I am encouraged that from the ramparts of the Red Fort, we boldly identified toilets for all as a national goal. The creation of an ecosystem of inclusive financial infrastructure is the only way to end the mai-baap culture. Creative rejuvenation of urban centres, rivers and water bodies, idea of re-imagining of governance, are clearly the silver linings. I felt very small when a Japanese proudly told me: “You can drink water from any tap in Japan.”
I yearn to die in a India where every tap gives potable water.
Kholi and not the bench, meaningful taalim, gainful majuri and rebuilding the nation—miljul ke, as poignantly penned by Sahir Ludhianvi, give the core of our necessary national agenda.
Chin o Arab hamaara, Hindustan hamaara
Rahane ko ghar nahi hai, sara jahaan hamaara (Hindustan hamaara)
(China and Arabia are ours. So is India. Homeless are we; yet, the world is ours. India is ours.).
Khholi bhi chhin gayi hai, benchen bhi chhin gayi hai/ Sadakon pey ghumta hai ab karvaan hamaara
(Huts have been snatched away from us. Not even a bench is ours. People of our kind now roam the streets).
Jebein hai apni khhali, kyon deta varna gaali/ Woh santri hamaara, woh paasban hamaara
(Empty are our pockets. Or else, why would have our sentries and guardians abused us?)
Chin o Arab hamaara, Hindustan hamaara/ Rahane ko ghar nahi hai, sara jahaan hamaara ( Hindustan hamaara)
(China and Arabia are ours. So is India. Homeless are we; yet, the world is ours. India is ours.).
Jitni bhi bildingein thhi, sethon ney baant li hai/ Footpath bambai ke hai aashiyaan hamaara
(All the buildings that were there have been taken away by the rich.

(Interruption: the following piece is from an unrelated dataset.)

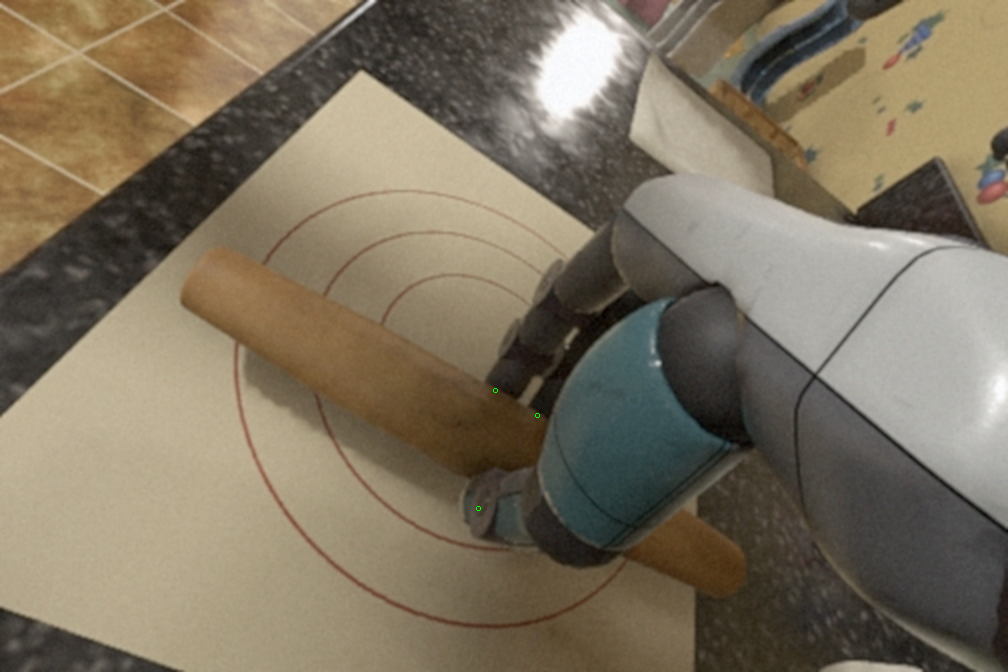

Bombay’s footpath is our home).
Sone ko hum kalandar, aate hai Bori Bunder/ Har ek kuli yahan ka hai raazdan hamaara
(We, the wanderers, come all the way to Bori Bunder to find a place to sleep. Each and every coolie here is our confidant).
Chin o Arab hamaara, Hindustan hamaara/ Rahane ko ghar nahi hai, sara jahaan hamaara (Hindustan hamaara)

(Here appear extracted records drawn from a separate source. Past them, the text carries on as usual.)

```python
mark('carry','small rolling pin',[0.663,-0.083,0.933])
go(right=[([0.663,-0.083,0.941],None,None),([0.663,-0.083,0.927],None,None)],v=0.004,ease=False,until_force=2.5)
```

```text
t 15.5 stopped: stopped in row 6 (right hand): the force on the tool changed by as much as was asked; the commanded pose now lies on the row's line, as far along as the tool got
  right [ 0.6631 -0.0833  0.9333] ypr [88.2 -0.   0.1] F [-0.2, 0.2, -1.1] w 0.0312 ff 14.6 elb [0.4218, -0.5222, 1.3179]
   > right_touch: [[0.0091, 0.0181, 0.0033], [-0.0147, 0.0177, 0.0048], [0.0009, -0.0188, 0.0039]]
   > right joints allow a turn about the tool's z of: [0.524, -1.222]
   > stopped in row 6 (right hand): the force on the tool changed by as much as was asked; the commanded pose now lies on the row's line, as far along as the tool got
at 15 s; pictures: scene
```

(China and Arabia are ours. So is India. Homeless are we; yet, the world is ours. India is ours.).
Taalim hai adhuri, milti nahi majoori/ Maalum kya kisiko, dard-e-nihaan hamaara/ Chin o arab hamaara
(Our education is incomplete. We can’t find employment. Does anybody know the deep pain in our hearts? China and Arabia are ours).
Patlaa hai haal apna, lekin lahoo hai gaadhha/ Faulaad se banaa hai, har naujavaan hamaara
(Our condition cannot get worse. But, our willpower is immense. Each of our youth is made of steel).
Mil julake is vatan ko, aisaa sajaayege hum/ Hairat se munh takegaa sara jahaan hamaara
(All of us will come together and turn this nation around such that the world will look at us in awe).
Chin o Arab hamaara, Hindustan hamaara/ Rahane ko ghar nahi hai, sara jahaan hamaara
(China and Arabia are ours. So is India. Homeless are we; yet, the world is ours.).
Dr Sujeet Mishra is a railwayman and currently the OSD of the National Rail and Transportation Institute, which is in transition to become Gati Shakti Vishwavidyala, a central university.